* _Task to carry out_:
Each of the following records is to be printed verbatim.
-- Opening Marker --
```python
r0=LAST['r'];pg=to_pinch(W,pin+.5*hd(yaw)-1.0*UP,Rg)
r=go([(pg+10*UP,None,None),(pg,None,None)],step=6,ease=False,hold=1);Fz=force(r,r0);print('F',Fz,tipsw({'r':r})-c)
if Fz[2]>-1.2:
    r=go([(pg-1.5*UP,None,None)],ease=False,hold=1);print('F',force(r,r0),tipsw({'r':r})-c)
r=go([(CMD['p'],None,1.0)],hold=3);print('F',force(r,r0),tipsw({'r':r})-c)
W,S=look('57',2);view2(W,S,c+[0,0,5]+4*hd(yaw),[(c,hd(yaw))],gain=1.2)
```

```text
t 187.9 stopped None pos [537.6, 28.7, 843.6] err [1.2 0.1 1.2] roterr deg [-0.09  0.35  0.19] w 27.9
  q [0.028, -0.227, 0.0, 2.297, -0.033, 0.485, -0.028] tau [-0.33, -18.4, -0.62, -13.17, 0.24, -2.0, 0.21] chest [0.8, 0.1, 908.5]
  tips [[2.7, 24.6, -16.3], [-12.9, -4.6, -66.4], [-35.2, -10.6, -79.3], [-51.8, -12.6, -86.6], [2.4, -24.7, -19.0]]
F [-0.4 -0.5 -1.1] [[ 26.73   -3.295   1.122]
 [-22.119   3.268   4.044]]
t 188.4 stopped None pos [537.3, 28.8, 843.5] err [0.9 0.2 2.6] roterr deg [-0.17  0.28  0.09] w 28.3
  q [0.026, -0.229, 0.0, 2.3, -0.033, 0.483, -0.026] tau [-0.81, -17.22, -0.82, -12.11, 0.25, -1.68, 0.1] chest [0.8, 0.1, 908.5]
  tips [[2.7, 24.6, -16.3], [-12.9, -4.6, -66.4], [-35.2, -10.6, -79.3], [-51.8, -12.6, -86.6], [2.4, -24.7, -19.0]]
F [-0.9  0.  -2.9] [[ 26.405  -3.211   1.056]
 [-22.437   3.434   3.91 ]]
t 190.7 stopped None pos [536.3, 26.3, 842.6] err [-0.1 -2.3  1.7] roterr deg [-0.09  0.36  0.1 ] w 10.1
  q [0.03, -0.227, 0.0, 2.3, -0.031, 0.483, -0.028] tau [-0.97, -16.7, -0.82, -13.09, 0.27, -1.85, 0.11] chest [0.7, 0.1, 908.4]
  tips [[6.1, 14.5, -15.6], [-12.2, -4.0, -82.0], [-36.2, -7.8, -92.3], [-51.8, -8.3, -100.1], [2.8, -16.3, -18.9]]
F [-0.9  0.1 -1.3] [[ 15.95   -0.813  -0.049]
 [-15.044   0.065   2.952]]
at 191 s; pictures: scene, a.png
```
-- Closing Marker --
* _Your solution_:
```python
r0=LAST['r'];pg=to_pinch(W,pin+.5*hd(yaw)-1.0*UP,Rg)
r=go([(pg+10*UP,None,None),(pg,None,None)],step=6,ease=False,hold=1);Fz=force(r,r0);print('F',Fz,tipsw({'r':r})-c)
if Fz[2]>-1.2:
    r=go([(pg-1.5*UP,None,None)],ease=False,hold=1);print('F',force(r,r0),tipsw({'r':r})-c)
r=go([(CMD['p'],None,1.0)],hold=3);print('F',force(r,r0),tipsw({'r':r})-c)
W,S=look('57',2);view2(W,S,c+[0,0,5]+4*hd(yaw),[(c,hd(yaw))],gain=1.2)
```

```text
t 187.9 stopped None pos [537.6, 28.7, 843.6] err [1.2 0.1 1.2] roterr deg [-0.09  0.35  0.19] w 27.9
  q [0.028, -0.227, 0.0, 2.297, -0.033, 0.485, -0.028] tau [-0.33, -18.4, -0.62, -13.17, 0.24, -2.0, 0.21] chest [0.8, 0.1, 908.5]
  tips [[2.7, 24.6, -16.3], [-12.9, -4.6, -66.4], [-35.2, -10.6, -79.3], [-51.8, -12.6, -86.6], [2.4, -24.7, -19.0]]
F [-0.4 -0.5 -1.1] [[ 26.73   -3.295   1.122]
 [-22.119   3.268   4.044]]
t 188.4 stopped None pos [537.3, 28.8, 843.5] err [0.9 0.2 2.6] roterr deg [-0.17  0.28  0.09] w 28.3
  q [0.026, -0.229, 0.0, 2.3, -0.033, 0.483, -0.026] tau [-0.81, -17.22, -0.82, -12.11, 0.25, -1.68, 0.1] chest [0.8, 0.1, 908.5]
  tips [[2.7, 24.6, -16.3], [-12.9, -4.6, -66.4], [-35.2, -10.6, -79.3], [-51.8, -12.6, -86.6], [2.4, -24.7, -19.0]]
F [-0.9  0.  -2.9] [[ 26.405  -3.211   1.056]
 [-22.437   3.434   3.91 ]]
t 190.7 stopped None pos [536.3, 26.3, 842.6] err [-0.1 -2.3  1.7] roterr deg [-0.09  0.36  0.1 ] w 10.1
  q [0.03, -0.227, 0.0, 2.3, -0.031, 0.483, -0.028] tau [-0.97, -16.7, -0.82, -13.09, 0.27, -1.85, 0.11] chest [0.7, 0.1, 908.4]
  tips [[6.1, 14.5, -15.6], [-12.2, -4.0, -82.0], [-36.2, -7.8, -92.3], [-51.8, -8.3, -100.1], [2.8, -16.3, -18.9]]
F [-0.9  0.1 -1.3] [[ 15.95   -0.813  -0.049]
 [-15.044   0.065   2.952]]
at 191 s; pictures: scene, a.png
```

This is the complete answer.